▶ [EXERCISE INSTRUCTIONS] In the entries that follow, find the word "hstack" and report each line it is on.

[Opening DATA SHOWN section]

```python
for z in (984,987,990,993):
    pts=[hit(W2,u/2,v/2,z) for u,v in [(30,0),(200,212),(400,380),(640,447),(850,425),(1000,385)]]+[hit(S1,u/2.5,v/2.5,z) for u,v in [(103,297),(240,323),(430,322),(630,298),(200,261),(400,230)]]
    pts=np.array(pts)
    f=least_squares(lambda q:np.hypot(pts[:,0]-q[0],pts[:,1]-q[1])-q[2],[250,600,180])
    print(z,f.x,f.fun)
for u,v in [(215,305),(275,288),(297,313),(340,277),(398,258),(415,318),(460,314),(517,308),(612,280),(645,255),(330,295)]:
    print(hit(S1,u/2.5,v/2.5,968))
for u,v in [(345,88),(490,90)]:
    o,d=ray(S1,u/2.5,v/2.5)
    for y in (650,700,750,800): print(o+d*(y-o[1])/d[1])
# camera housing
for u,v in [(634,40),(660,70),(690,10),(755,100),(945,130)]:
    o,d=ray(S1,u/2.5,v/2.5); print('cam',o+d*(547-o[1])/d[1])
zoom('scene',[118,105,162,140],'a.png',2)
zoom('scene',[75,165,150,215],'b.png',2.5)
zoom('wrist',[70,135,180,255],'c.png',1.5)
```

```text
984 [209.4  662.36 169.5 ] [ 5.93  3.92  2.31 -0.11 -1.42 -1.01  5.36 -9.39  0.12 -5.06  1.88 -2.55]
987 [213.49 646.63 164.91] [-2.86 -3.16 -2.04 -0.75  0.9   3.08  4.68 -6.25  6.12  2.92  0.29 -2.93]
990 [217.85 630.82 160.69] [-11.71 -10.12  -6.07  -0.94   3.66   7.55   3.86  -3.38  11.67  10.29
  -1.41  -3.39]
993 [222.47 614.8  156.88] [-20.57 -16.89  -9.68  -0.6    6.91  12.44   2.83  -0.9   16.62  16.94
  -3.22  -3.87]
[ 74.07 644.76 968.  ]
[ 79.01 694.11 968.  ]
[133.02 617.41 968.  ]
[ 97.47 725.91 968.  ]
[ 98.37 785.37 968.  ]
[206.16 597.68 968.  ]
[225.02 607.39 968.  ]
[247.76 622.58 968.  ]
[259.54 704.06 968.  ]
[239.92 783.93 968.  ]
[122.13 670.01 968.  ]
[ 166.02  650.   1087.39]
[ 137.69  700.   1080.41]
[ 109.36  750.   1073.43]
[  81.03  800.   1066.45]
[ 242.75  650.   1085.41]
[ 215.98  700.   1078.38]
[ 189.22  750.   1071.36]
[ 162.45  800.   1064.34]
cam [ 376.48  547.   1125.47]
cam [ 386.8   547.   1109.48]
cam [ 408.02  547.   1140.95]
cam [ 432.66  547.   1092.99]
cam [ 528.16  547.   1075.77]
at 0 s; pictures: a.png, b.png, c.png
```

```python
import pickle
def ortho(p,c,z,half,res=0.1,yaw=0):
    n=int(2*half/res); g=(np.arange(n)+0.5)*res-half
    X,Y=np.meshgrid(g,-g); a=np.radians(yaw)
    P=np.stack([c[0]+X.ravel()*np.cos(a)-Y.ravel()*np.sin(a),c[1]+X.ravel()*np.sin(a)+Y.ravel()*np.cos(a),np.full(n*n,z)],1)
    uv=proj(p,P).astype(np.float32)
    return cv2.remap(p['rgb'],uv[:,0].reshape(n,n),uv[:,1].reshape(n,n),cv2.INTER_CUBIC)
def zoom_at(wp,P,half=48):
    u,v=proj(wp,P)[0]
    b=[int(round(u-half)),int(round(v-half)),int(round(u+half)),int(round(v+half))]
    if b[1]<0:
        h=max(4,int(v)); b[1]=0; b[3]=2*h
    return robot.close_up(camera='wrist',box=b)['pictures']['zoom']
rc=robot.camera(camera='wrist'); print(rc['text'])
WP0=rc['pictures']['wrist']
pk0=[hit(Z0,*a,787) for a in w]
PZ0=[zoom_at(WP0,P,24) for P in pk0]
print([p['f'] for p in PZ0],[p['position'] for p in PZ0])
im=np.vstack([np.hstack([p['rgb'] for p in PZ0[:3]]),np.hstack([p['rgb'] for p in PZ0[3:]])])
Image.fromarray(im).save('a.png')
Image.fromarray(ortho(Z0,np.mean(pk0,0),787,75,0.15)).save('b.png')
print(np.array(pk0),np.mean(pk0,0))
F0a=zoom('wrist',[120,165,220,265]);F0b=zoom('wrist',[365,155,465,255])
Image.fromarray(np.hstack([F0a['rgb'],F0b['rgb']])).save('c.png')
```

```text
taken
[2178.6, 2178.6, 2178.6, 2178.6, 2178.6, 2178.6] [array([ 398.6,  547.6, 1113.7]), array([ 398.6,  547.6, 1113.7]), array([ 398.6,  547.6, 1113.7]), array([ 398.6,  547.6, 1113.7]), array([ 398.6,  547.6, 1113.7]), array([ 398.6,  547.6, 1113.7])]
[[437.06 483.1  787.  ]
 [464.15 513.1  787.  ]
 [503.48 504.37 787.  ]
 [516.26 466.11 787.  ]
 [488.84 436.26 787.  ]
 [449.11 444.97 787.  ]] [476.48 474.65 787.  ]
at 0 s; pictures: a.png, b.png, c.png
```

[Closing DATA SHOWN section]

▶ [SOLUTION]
im=np.vstack([np.hstack([p['rgb'] for p in PZ0[:3]]),np.hstack([p['rgb'] for p in PZ0[3:]])])
Image.fromarray(np.hstack([F0a['rgb'],F0b['rgb']])).save('c.png')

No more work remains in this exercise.